The entire premise behind DragonFly was wrong. FreeBSD predicted correctly future hardware trends with 5.x and it is bearing great fruit with FreeBSD 8 and 9.
FreeBSD 9 will parallel Linux in terms of scalability: NUMA, multi-core granularity, advanced scheduling.
Meanwhile, FreeBSD also has stable and current ZFS support.
HAMMER seemed interesting in theory but grandiose for such a small developer community and userbase. Now Dillon admits that the design was flawed and proposes and even more grandiose filesystem with even more shit that really needs to be in userland for any hope of sanity.
All I see is an unnecessary fork, a lack of resources, and struggle for relevance. Thanks but no thanks.
Im not asking to disagree, im just curious about the nature of their choices.
If you're interested in reading a paper about the execution model, Jeffrey Hsu's 2004 "The DragonFlyBSD Operating System" (http://www.dragonflybsd.org/presentations/dragonflybsd.asiab...) describes the LWKT and port abstractions.
The DragonFly network stack is a pretty interesting subsystem to understand the SMP model through; it uses a form of connection-oriented parallelism rather than fine-grained locks. The same approach was taken by Solaris in their FireEngine system (they call it 'vertical partitioning'). References that would be interesting to look at to understand how the netstack works, "An Evaluation of Network Stack Parallelization Strategies
in Modern Operating Systems", along with the second part of the earlier paper. FreeBSD chose to build a fine-grain-locked netstack in a style the paper above called 'Message Parallelism'.
The DragonFly kernel memory allocator is another interesting subsystem to look at SMP design through. The kernel allocator (kmalloc) is a slab allocator, like most other kernel allocators. The DragonFly slab allocator differs from Bonwick's classic by using fixed size and fixed alignment slabs, so the traditional reverse-mapping hash table is not required; the slab headers are always at the slab ... head. The SMP strategy was not to put a per-CPU cache in front of each zone, however. The slab allocator itself was duplicated across each CPU (each slab for a given size is CPU-private). Remote frees were handled via passive IPIs (as described in the first paper). The only lock in the allocator is at the bottom, to allocate kernel address space and frames for slabs. Other systems (think Solaris, say) build per-CPU caches of objects in front of the allocator and lock the slab layer.
The pattern you might see is that DFly chose to replicate resources across each CPU in an SMP system where reasonable...

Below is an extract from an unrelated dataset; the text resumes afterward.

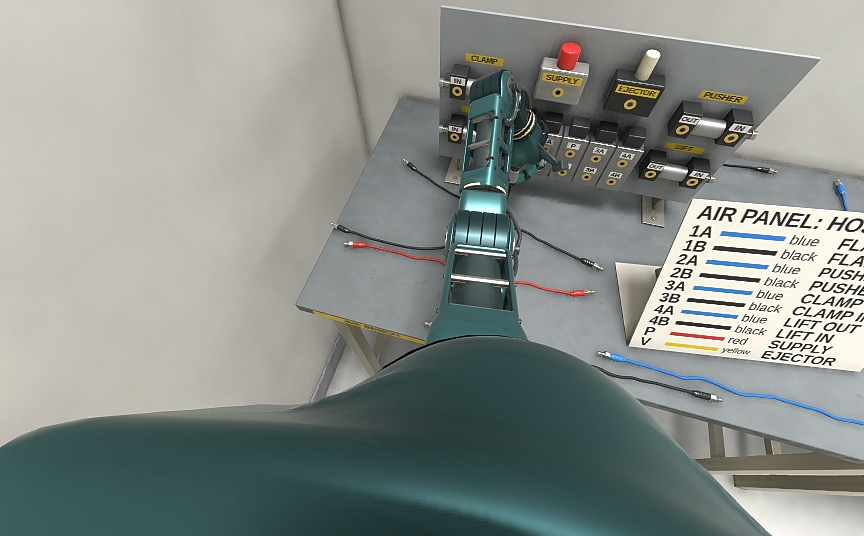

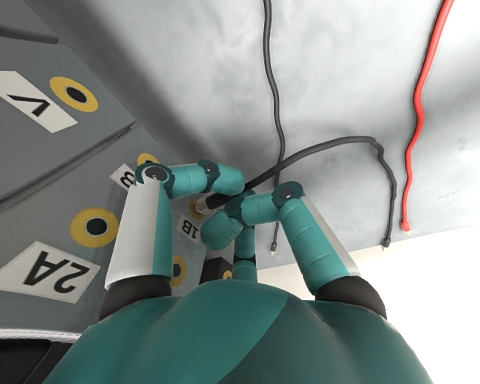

Throughout the rest of the kernel, Dfly uses a curious lock called a 'token'. A token lock is automatically released when a thread holding it stalls and is reacquired when it
becomes runnable; think of a token as a having the semantics of the older *BSD MPLOCK, but there can be more than one token, where there was one MPLOCK. Token locks can't deadlock (as sleep-and-hold is not possible; they do introduce a new class of error, though, where a lock "holder" slept, meaning earlier assumptions don't hold). They probably won't work as well as conventional mutexes when the token chains get larger than a few elements. Most importantly, they allowed the MPLOCK to be broken up very quickly, mostly over the 2.8 and 2.10 release cycles.
Don't know that there is too much other there to read about tokens; there might be something in the XNU kernel notes about 'funnels' (which have similar semantics).
I know FreeBSD is better than DragonFly in many, most areas, but certainly not when it comes to the file system.
Don't take another project's success as some sort of personal insult. You aren't helping DragonFly, FreeBSD, or even the idea of BSD operating systems in general.